Fuzzy Firebottle Guitar Distortion Pedal

(C) 2007, G. Forrest Cook

Fuzzy Fireball Top View Fuzzy Fireball Inside View

Fuzzy Fireball Schematic

Introduction

I was researching the web for electric guitar distortion effects when I came across some interesting articles on vacuum tube preamps by John Simonton on the PAiA.com site. Simonton discusses the advantages of vacuum tube preamps and running tubes in a "starved" mode for intentional distortion. Paia sells a device called the Stack-In-A-Box (see schematic) that was designed by Craig Anderton and John Simonton. The Stack-In-A-Box is designed to sound like a distorting tube power amplifier. I was intrigued by the idea of a genuine tube distortion sound and decided to use the heart of the Anderton/Simonton tube circuit as the basis for this guitar distortion pedal project.

Normally, a 12AX7 tube is run with 100-200V on the tubes plate terminals for clean amplification, lowering the plate voltage to 30V starves the tube of the regular flow of electrons and causes the tube to readily distort. Tube distortion produces pleasant sounding even harmonics, contrast that with the scratchy odd-harmonic distortion (often called crunch) that comes from transistor/diode distortion circuits. Tube distortion tends to make more of a howling electronic sound that is commonly heard in late 1960s / early 1970s rock-n-roll recordings. A good example of the tube distortion sound is Eric Clapton with Cream playing "Sunshine of Your Love". Producing tube distortion in a starved tube circuit instead of an overdriven tube guitar amp has the advantage of making good tone at much lower volume levels.

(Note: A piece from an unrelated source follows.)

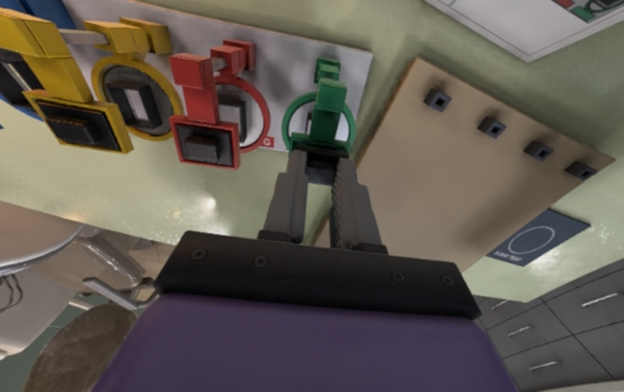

A transistor-based preamp stage was chosen so that a high voltage power supply would not be required. This makes the circuit much easier to build into a pedal format. However, this choice comes with a sacrifice in usability. The transistor's input gain must be precisely set for a good sound. An all-tube signal path would be preferable, a standard 12AX7 Fender-style tube preamp stage would make a good substitute. A common 12AV6 tube would also be a good choice for this stage since it is essentially 1/2 of a 12AX7, ignoring the extra diode connections. With a tube front-end, the clipping indicator circuitry could also be eliminated.

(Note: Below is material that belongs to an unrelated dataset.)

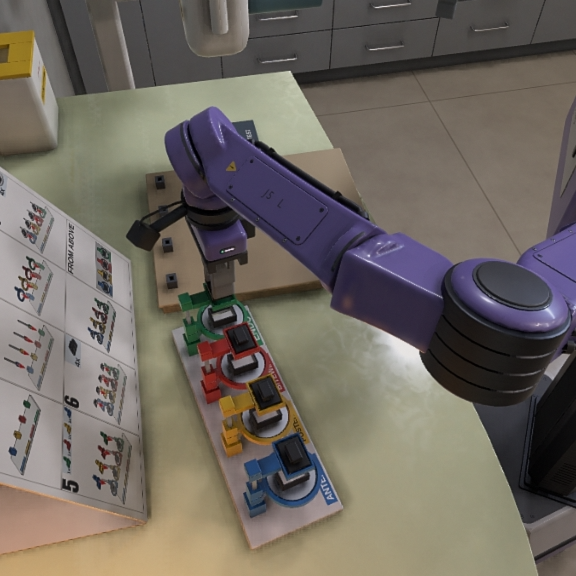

This pedal is ideal for those who like to tweak a lot of knobs. It has an input gain control, individual tube section drive controls, a clean/distort mix control, a high cut switch and an output level control. A wide variety of distortion sounds can be created by adjusting the controls. The circuit has produced excellent sounds with both Fender single-coil and Gibson humbucker pickup guitars. Unlike many distortion pedals, the Fuzzy Firebottle can mix the clean signal with the distortion signal, this produces a much fatter sound with more dynamic range and tonal variety.

Theory

Power is supplied to the device from a 12VDC wall-wart transformer supply. Be sure that the wall-wart really produces 12VDC, many of these devices only produce their rated voltage at a given load current. A LM7812 voltage regulator (with a heat sink) may be used between a 14-18VDC unregulated supply and the distortion circuit. The +12VDC supply is initially filtered with a 1000uF capacitor, it is further filtered to the +12Vf1 and +12Vf2 supplies through two more R/C lowpass sections.

The +30VDC tube plate supply voltage is produced by an LMC555 CMOS timer chip set to generate square waves. The square waves are fed to a voltage tripler circuit which produces around 30VDC. The tripler uses 1N5818 Schottky diodes instead of regular silicon diodes to produce the full 30V. The +30V supply is filtered through the 1K and 470uF RC lowpass filter before being sent to the 12AX7 plate circuits (B+). The tube filament supply is provided directly from the +12VDC supply line.

The guitar audio signal is fed to the 2N3906 amplifier stage via a 100K input gain potentiometer. The 2N3906 bias is set to a fixed (class A) level by the 20K trimmer potentiometer. The 27 ohm emitter resistor provides negative feedback to limit the maximum gain for the 2N3906 amplifier stage. The output of the 2N3906 amplifier produces the clean signal for the mixer and the input drive to the first of the 12AX7 triode sections.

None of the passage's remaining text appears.